Mirou com desalento sua mesa, repleta de documentos e encomendas. Abriu primeiro os pacotes, eram os livros pedidos antes da pandemia. Surpreendeu-se por terem sido entregues. Catalogou, etiquetou e já os dispôs na prateleira de “novidades”, menos Por quem os sinos dobram, que quase começou a ler ali mesmo. Guardou na bolsa e se pôs a organizar tudo, ficando aliviada por nada ter de responder com urgência, apenas dar ciência e arquivar, menos um envelope grande do Exército, endereçado à prefeitura e aos cuidados dela.
Assustada, abriu o envelope. Continha uma carta enviada pelo Museu do Holocausto, de Jerusalém. Estava aberta, contendo uma folha datilografada com timbre do museu, outra carta, muito surrada de tão antiga e um rosário de madeira. Começou pela do museu. Estremeceu, estava destinada à sua mãe que morrera há dois meses, aos 92 anos, tendo sido enterrada sem velório, nem funeral, mais uma das consequências da pandemia. A ansiedade a fez ler aos saltos: “Descobrimos em meio aos objetos colhidos… nosso projeto Recolhendo Fragmentos… carta foi erroneamente classificada como sendo de um judeu… encaminhamos esperando ainda encontrá-la viva e com saúde.” Não conseguia pensar, estupefata. Sua mão tremia, com cuidado desamassou a outra carta, que quase se desfaz ao toque. E leu.
“Lourdes,
Perdoa-me. Estou à beira da morte. Tentamos mais uma vez tomar Monte Castelo, sem sucesso. Fui muito ferido, já desenganado pelo médico. Quem escreve para mim é o padre João, que acabou de ouvir minha confissão, deu-me a extrema unção e também está fazendo esta caridade de atender meu último pedido de te escrever esta carta. As palavras bonitas emprestei dele, você sabe que mal sei falar direito.

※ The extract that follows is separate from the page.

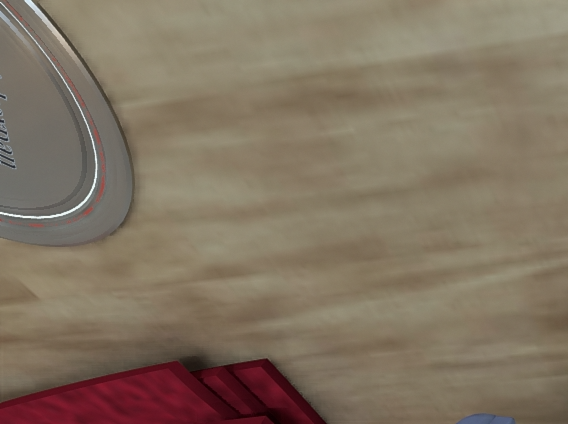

Sei que o que fiz não tem conserto, Lourdes. Se pudesse voltar no tempo e nunca ter te pedido para tirar o bebê, eu voltaria. Se pudesse voltar no tempo e não ter fugido me alistando para esta guerra, eu voltaria. Se pudesse voltar agora, eu voltaria, casaria com você e tentaria ser o melhor pai que pudesse. Mas não posso, não posso mais nada. Só o que me resta é te pedir perdão pelo que fiz, por quem fui, e rezar para que você tenha mantido o bebê.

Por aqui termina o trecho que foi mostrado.